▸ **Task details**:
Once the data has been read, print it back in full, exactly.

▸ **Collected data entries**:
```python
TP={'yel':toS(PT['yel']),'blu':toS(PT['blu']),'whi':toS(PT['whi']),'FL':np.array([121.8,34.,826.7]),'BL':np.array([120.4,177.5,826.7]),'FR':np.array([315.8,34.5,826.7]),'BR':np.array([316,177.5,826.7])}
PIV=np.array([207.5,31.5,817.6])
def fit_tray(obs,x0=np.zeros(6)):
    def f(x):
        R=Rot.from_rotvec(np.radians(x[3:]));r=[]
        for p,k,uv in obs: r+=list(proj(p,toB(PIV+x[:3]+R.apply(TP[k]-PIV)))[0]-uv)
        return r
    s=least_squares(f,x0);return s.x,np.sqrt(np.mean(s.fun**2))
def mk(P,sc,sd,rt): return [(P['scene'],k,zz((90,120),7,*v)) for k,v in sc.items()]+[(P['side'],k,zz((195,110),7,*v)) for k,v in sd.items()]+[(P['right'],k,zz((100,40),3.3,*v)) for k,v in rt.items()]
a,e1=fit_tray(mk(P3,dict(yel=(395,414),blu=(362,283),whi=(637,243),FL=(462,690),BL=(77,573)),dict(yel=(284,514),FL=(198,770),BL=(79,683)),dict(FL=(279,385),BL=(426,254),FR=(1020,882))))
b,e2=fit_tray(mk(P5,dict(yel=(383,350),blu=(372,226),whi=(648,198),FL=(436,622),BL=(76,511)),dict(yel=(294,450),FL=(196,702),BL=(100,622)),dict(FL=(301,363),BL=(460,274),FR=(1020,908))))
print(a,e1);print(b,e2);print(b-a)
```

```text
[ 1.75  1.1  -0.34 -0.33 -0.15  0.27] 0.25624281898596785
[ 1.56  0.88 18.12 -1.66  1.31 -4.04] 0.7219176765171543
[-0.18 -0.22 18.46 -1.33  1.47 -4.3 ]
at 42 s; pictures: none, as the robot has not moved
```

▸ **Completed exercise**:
```python
TP={'yel':toS(PT['yel']),'blu':toS(PT['blu']),'whi':toS(PT['whi']),'FL':np.array([121.8,34.,826.7]),'BL':np.array([120.4,177.5,826.7]),'FR':np.array([315.8,34.5,826.7]),'BR':np.array([316,177.5,826.7])}
PIV=np.array([207.5,31.5,817.6])
def fit_tray(obs,x0=np.zeros(6)):
    def f(x):
        R=Rot.from_rotvec(np.radians(x[3:]));r=[]
        for p,k,uv in obs: r+=list(proj(p,toB(PIV+x[:3]+R.apply(TP[k]-PIV)))[0]-uv)
        return r
    s=least_squares(f,x0);return s.x,np.sqrt(np.mean(s.fun**2))
def mk(P,sc,sd,rt): return [(P['scene'],k,zz((90,120),7,*v)) for k,v in sc.items()]+[(P['side'],k,zz((195,110),7,*v)) for k,v in sd.items()]+[(P['right'],k,zz((100,40),3.3,*v)) for k,v in rt.items()]
a,e1=fit_tray(mk(P3,dict(yel=(395,414),blu=(362,283),whi=(637,243),FL=(462,690),BL=(77,573)),dict(yel=(284,514),FL=(198,770),BL=(79,683)),dict(FL=(279,385),BL=(426,254),FR=(1020,882))))
b,e2=fit_tray(mk(P5,dict(yel=(383,350),blu=(372,226),whi=(648,198),FL=(436,622),BL=(76,511)),dict(yel=(294,450),FL=(196,702),BL=(100,622)),dict(FL=(301,363),BL=(460,274),FR=(1020,908))))
print(a,e1);print(b,e2);print(b-a)
```

```text
[ 1.75  1.1  -0.34 -0.33 -0.15  0.27] 0.25624281898596785
[ 1.56  0.88 18.12 -1.66  1.31 -4.04] 0.7219176765171543
[-0.18 -0.22 18.46 -1.33  1.47 -4.3 ]
at 42 s; pictures: none, as the robot has not moved
```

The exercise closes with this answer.